Calgary-headquartered Summit Nanotech is building a commercially representative, in-house demonstration plant at its Santiago, Chile facility, a move the company says will slash timelines and costs for lithium developers moving toward full-scale production.
Set to begin processing customer brines in January 2026, the plant will accept tanker deliveries of up to 30m³ of brine and deliver an asset-specific commercial design package within two to three months. That package includes projected lithium recoveries and impurity rejection, water and energy use, detailed plant layout and equipment lists, CapEx/OpEx estimates, modeling for variable brine conditions, and a fixed-price, performance-guaranteed proposal for a full denaLi DLE plant.
By hosting demos at its own site rather than in the field, Summit claims it can cut typical demo timelines by 75% and costs by 90%, giving customers a faster path to final investment decision. “Our goal is to de-risk commercial plant design … without the time, complexity, and cost of a field demo,” said founder and CEO Amanda Hall.

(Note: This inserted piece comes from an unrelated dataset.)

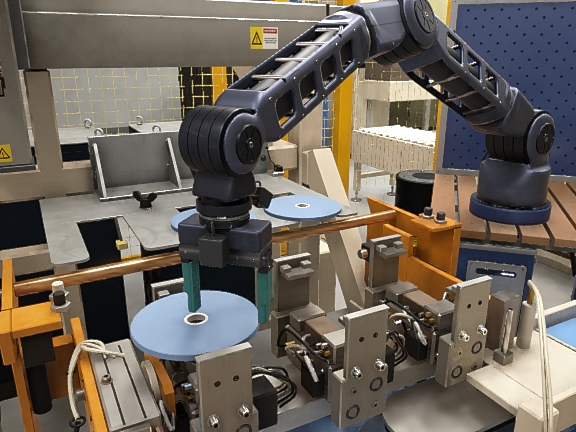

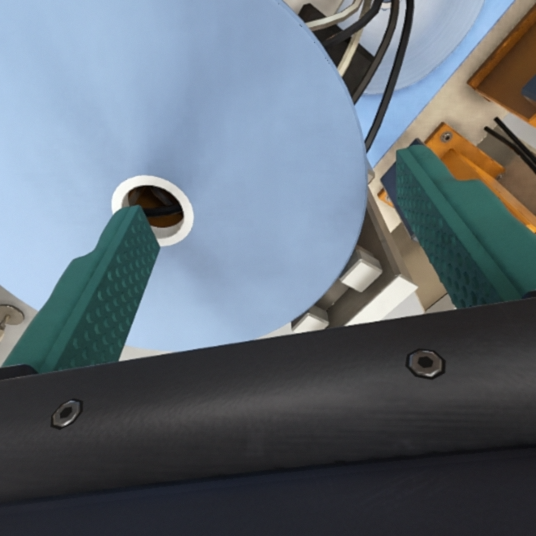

Summit says its modular DLE system and North America–engineered sorbent are already operating in Chile, Argentina, and the U.S., emphasizing reliability, efficiency, and water performance. The company is currently running a field demonstration plant in Chile and spent the past year validating commercial-height columns and high-performance sorbent at a U.S. facility, milestones the firm says support its commercial readiness.
Today’s announcement follows a $36.5 million raise in March to accelerate commercialization of Summit’s DLE technology, and recent executive bench-strengthening including the appointment of Joe Arencibia as president and COO in April.

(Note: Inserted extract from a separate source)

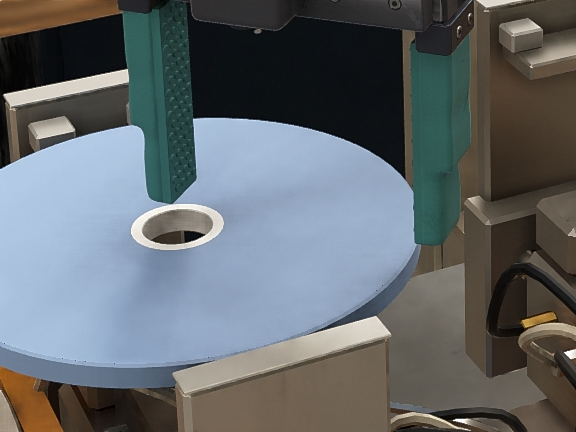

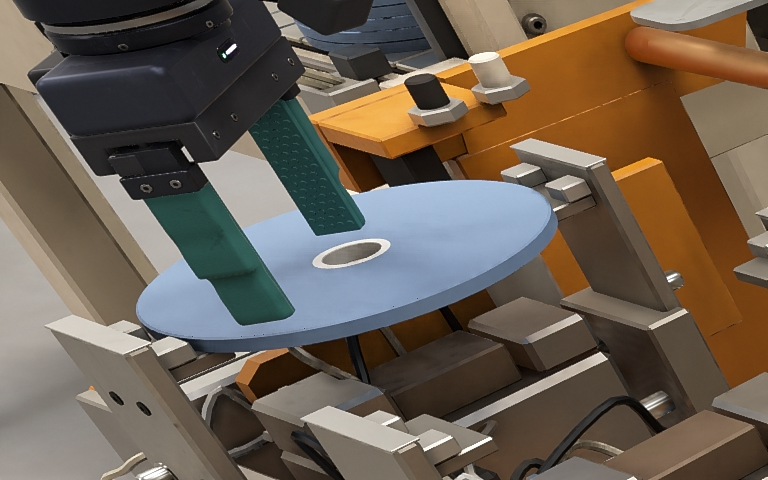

Why it matters (for Alberta and beyond): Lithium developers often rely on lengthy, capital-intensive field pilots to secure engineering data, vendor guarantees, and bankability. If Summit’s Santiago model delivers reliable, performance-guaranteed designs in weeks rather than months, it could speed the pipeline of DLE projects across the Lithium Triangle and the U.S.—with engineering and IP anchored by a Calgary cleantech.